Modulation of inflammasome activity by Porphyromonas gingivalis in periodontitis and associated systemic diseases

Abstract

Inflammasomes are large multiprotein complexes localized in the cytoplasm of the cell. They are responsible for the maturation of pro-inflammatory cytokines such as interleukin-1β (IL-1β) and IL-18 as well as for the activation of inflammatory cell death, the so-called pyroptosis. Inflammasomes assemble in response to cellular infection, cellular stress, or tissue damage; promote inflammatory responses and are of great importance in regulating the innate immune system in chronic inflammatory diseases such as periodontitis and several chronic systemic diseases.
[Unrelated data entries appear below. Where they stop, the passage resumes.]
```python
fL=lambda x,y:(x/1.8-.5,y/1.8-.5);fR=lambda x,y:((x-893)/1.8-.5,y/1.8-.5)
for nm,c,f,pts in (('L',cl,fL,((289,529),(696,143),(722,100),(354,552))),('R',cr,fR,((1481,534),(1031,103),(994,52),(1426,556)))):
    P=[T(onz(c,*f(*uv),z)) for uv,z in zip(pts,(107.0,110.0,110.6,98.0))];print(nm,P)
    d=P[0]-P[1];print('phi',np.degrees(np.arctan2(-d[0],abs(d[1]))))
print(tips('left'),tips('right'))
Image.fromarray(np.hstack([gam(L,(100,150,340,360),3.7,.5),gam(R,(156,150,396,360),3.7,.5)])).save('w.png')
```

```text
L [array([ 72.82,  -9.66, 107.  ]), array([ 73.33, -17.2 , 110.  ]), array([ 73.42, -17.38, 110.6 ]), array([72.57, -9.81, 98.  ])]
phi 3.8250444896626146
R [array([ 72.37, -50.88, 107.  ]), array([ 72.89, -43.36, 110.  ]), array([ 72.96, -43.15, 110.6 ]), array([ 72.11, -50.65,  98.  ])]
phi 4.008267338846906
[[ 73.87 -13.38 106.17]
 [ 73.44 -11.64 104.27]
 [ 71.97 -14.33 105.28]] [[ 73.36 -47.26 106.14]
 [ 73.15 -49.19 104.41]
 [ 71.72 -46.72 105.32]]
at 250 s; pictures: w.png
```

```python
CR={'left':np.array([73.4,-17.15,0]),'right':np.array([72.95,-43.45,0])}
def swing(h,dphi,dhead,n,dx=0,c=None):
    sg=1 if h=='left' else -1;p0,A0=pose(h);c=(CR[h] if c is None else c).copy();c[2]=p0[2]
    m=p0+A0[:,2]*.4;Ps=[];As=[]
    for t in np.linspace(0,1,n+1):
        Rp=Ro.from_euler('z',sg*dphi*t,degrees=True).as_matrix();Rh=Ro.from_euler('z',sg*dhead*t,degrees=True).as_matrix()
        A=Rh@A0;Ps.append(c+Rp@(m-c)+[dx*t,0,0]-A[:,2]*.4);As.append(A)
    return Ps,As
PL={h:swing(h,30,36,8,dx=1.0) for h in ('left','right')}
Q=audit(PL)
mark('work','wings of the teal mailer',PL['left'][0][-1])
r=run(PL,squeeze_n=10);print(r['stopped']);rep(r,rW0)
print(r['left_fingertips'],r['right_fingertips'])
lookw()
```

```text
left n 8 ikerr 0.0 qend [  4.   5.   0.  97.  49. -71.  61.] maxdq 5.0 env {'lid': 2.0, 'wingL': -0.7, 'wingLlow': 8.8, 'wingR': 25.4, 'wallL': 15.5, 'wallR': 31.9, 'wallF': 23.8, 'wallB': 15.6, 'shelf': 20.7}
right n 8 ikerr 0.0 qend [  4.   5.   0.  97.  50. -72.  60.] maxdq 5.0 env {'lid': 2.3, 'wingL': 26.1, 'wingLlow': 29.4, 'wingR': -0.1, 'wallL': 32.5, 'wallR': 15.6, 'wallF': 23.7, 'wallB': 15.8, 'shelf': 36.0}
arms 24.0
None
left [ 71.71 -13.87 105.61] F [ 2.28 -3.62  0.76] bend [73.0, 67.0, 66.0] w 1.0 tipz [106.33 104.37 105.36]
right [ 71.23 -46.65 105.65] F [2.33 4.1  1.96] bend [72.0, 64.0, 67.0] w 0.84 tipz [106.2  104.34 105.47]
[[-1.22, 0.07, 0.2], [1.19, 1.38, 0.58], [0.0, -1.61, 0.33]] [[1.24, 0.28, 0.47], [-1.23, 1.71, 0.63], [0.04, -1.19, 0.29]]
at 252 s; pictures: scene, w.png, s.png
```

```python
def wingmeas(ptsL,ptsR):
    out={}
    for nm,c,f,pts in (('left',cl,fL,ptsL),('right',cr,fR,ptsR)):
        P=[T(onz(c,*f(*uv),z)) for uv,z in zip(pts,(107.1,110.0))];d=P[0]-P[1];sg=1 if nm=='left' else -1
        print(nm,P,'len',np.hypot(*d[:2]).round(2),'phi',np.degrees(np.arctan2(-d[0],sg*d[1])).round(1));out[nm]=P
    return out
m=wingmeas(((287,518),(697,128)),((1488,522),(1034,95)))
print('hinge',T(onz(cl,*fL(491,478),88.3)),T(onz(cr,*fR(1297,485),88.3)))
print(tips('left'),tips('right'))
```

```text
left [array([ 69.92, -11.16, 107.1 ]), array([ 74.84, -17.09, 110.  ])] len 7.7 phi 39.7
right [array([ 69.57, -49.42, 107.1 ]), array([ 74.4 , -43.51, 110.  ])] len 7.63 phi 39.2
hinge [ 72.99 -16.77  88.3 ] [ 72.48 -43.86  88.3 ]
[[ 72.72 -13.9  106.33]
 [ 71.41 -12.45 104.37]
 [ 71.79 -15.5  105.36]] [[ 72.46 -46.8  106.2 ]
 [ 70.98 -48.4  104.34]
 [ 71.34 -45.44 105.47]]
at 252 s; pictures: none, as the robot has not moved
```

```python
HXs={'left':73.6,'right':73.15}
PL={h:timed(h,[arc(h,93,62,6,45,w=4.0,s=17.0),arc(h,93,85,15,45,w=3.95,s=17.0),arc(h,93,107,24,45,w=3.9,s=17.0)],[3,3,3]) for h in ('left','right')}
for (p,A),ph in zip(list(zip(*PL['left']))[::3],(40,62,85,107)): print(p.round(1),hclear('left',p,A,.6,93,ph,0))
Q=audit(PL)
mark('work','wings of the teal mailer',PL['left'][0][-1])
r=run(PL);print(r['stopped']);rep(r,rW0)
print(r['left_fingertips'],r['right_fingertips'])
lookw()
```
In addition to sensing cellular integrity, inflammasomes are involved in the homeostatic mutualism between the indigenous microbiota and the host. There are several types of inflammasomes of which NLRP3 is best characterized in microbial pathogenesis. Many opportunistic bacteria try to evade the innate immune system in order to survive in the host cells. One of these is the periodontopathogen Porphyromonas gingivalis which has been shown to have several mechanisms of modulating innate immunity by limiting the activation of the NLRP3 inflammasome. Among them, ATP-/P2X7- signaling is recently associated not only with periodontitis but also with development of several systemic diseases. The present paper reviews multiple mechanisms through which P. gingivalis can modify innate immunity by affecting inflammasome activity.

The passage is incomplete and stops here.